Doch nun konnte er es spüren, als wäre es sein Atem und nicht der Wind, der seinen Nacken streifte, als wäre es sein Blick, der seinen Rücken durchbohrte und nicht der der Dorfbewohner, die neugierig hinter den zugezogenen Vorhängen hervorschauten. Schnell drehte er sich um, in der Erwartung eine grässliche Kreatur zu erblicken, doch sein Verstand spielte ihm einen Streich. Die Gasse lag leer vor ihm und weder ein Licht, noch ein Geräusch durchdrang die Dunkelheit. Er war bis aufs Äußerste angespannt. Tausende Gedanken wirbelten ihm durch den Kopf. Wo waren all die anderen nächtlichen Geräusche hin? War das nur die täuschende Ruhe vor dem Sturm? Wo könnte es sich verstecken? Wie sollte er es finden?

,,Cade!", durchbrach eine in Panik versetzte Stimme die Stille. Ein Licht drang immer weiter zu ihm vor und vertrieb die Finsternis, welche ihn zuvor umhüllt hatte. ,,Es war da!", brachte sie völlig außer Atem hervor. Ihre Augen waren vor Schreck weit aufgerissen und ihre Haut blasser als sonst. 
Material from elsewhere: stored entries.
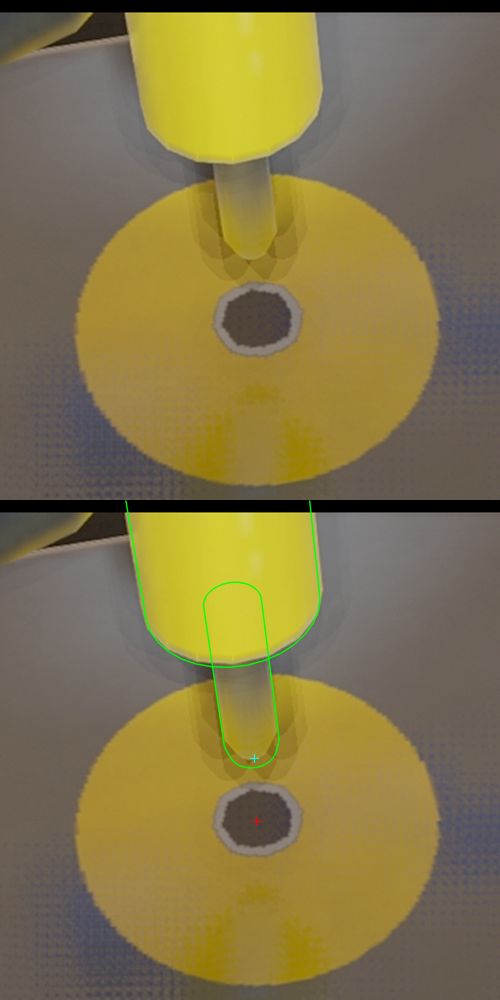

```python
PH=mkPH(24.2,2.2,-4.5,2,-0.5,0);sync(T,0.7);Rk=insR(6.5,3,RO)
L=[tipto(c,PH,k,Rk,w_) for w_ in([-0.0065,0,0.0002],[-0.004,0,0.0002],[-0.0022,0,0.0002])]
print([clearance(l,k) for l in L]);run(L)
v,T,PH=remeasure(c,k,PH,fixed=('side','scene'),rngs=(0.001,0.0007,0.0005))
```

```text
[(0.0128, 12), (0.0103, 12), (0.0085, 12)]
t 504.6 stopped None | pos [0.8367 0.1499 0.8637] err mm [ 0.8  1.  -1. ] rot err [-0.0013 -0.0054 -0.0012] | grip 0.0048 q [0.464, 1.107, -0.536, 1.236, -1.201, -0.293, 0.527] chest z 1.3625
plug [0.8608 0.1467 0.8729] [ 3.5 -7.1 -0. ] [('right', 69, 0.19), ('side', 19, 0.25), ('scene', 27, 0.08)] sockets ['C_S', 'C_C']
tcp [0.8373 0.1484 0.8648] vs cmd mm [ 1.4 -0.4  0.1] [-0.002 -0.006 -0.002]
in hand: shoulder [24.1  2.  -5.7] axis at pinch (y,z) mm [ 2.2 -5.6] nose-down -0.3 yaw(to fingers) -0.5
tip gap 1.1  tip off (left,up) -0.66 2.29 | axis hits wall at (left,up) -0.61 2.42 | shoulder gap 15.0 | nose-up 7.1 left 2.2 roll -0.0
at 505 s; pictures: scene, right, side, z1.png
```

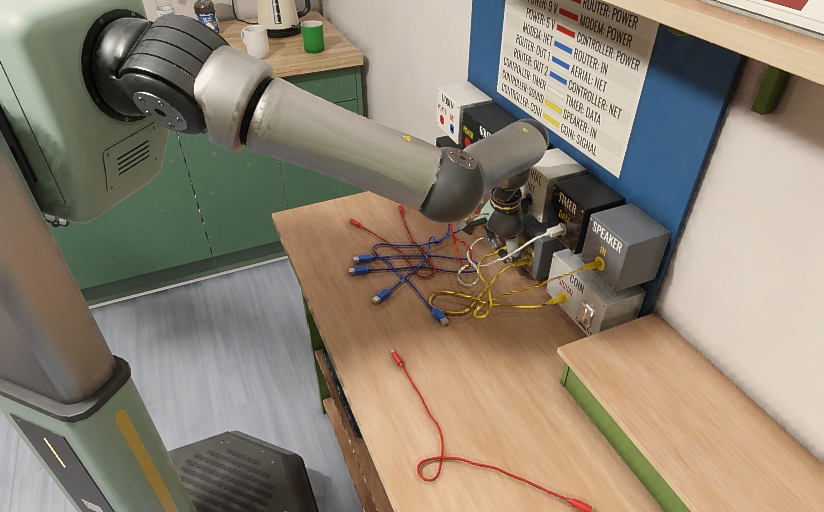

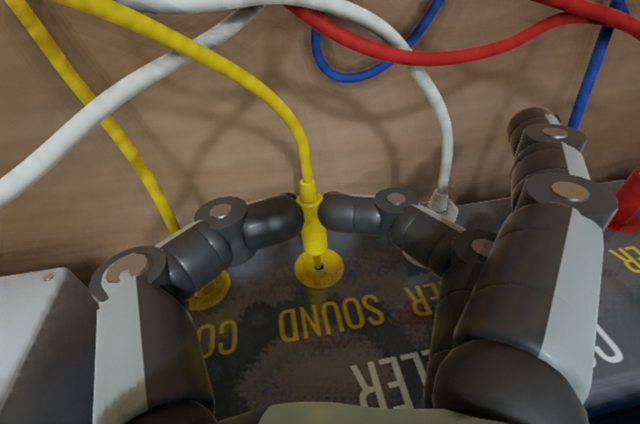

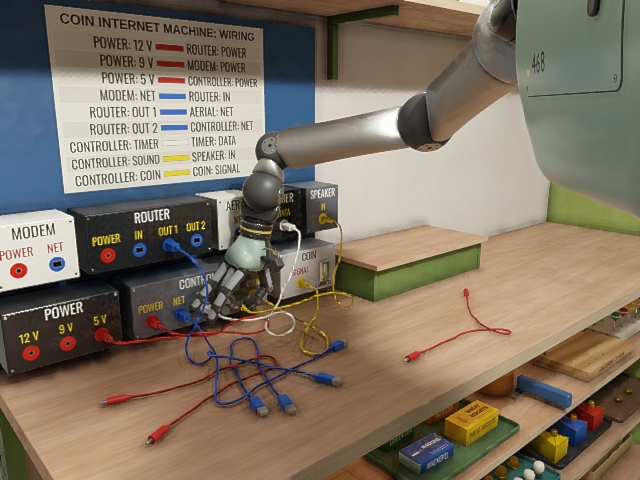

,,Bell, was ist passiert?", frage er, als er in ihr von Tränen überströmtes Gesicht blickte. Was konnte sie so sehr erschüttert haben? Doch die folgenden Wörter brachten selbst ihn zum zittern.

Nein!
Nein!
Alle, aber nicht Finn.
Er stürmte die Straße entlang, ohne auch nur daran zu denken umzukehren. Er war wütend. Wütend auf das Biest, welches seinen Freund ermordet hatte, wütend auf Finn, dass er so dumm gewesen war, sich von einem einfachen Geisterhund fressen zu lassen, aber vor allem war er wütend auf sich, dass er nicht da gewesen war um ihn zu beschützen.
Finn wäre da gewesen, kam ihm der Gedanke.
Finn war immer da wenn man ihn gebraucht hat und ich habe ihn einfach im Stich gelassen.